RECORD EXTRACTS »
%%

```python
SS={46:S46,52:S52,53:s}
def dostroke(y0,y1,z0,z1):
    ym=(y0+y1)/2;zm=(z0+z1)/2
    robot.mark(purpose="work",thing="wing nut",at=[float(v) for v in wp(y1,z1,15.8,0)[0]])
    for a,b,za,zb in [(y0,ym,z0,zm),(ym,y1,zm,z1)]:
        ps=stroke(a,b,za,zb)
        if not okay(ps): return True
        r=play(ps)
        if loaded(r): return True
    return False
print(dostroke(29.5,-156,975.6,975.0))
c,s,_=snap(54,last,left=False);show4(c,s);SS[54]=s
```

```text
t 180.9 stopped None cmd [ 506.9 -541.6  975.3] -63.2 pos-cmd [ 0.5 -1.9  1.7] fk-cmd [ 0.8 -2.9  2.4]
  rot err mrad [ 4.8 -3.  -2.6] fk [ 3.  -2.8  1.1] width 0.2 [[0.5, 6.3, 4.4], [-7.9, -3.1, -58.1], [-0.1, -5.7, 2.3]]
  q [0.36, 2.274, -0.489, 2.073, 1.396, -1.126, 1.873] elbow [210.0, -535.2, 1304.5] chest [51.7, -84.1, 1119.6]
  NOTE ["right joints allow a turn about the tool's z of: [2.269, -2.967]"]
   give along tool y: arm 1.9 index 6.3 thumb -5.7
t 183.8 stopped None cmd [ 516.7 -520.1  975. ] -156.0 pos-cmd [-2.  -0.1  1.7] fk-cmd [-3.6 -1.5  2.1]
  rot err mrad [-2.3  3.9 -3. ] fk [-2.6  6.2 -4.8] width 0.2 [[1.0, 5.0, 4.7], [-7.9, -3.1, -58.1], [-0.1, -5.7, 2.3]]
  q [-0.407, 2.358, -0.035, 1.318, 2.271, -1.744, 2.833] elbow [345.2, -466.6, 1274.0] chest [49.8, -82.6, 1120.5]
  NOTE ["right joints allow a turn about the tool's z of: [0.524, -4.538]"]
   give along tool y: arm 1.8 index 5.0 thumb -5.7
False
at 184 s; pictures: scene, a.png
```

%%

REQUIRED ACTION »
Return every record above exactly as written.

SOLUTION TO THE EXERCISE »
```python
SS={46:S46,52:S52,53:s}
def dostroke(y0,y1,z0,z1):
    ym=(y0+y1)/2;zm=(z0+z1)/2
    robot.mark(purpose="work",thing="wing nut",at=[float(v) for v in wp(y1,z1,15.8,0)[0]])
    for a,b,za,zb in [(y0,ym,z0,zm),(ym,y1,zm,z1)]:
        ps=stroke(a,b,za,zb)
        if not okay(ps): return True
        r=play(ps)
        if loaded(r): return True
    return False
print(dostroke(29.5,-156,975.6,975.0))
c,s,_=snap(54,last,left=False);show4(c,s);SS[54]=s
```

```text
t 180.9 stopped None cmd [ 506.9 -541.6  975.3] -63.2 pos-cmd [ 0.5 -1.9  1.7] fk-cmd [ 0.8 -2.9  2.4]
  rot err mrad [ 4.8 -3.  -2.6] fk [ 3.  -2.8  1.1] width 0.2 [[0.5, 6.3, 4.4], [-7.9, -3.1, -58.1], [-0.1, -5.7, 2.3]]
  q [0.36, 2.274, -0.489, 2.073, 1.396, -1.126, 1.873] elbow [210.0, -535.2, 1304.5] chest [51.7, -84.1, 1119.6]
  NOTE ["right joints allow a turn about the tool's z of: [2.269, -2.967]"]
   give along tool y: arm 1.9 index 6.3 thumb -5.7
t 183.8 stopped None cmd [ 516.7 -520.1  975. ] -156.0 pos-cmd [-2.  -0.1  1.7] fk-cmd [-3.6 -1.5  2.1]
  rot err mrad [-2.3  3.9 -3. ] fk [-2.6  6.2 -4.8] width 0.2 [[1.0, 5.0, 4.7], [-7.9, -3.1, -58.1], [-0.1, -5.7, 2.3]]
  q [-0.407, 2.358, -0.035, 1.318, 2.271, -1.744, 2.833] elbow [345.2, -466.6, 1274.0] chest [49.8, -82.6, 1120.5]
  NOTE ["right joints allow a turn about the tool's z of: [0.524, -4.538]"]
   give along tool y: arm 1.8 index 5.0 thumb -5.7
False
at 184 s; pictures: scene, a.png
```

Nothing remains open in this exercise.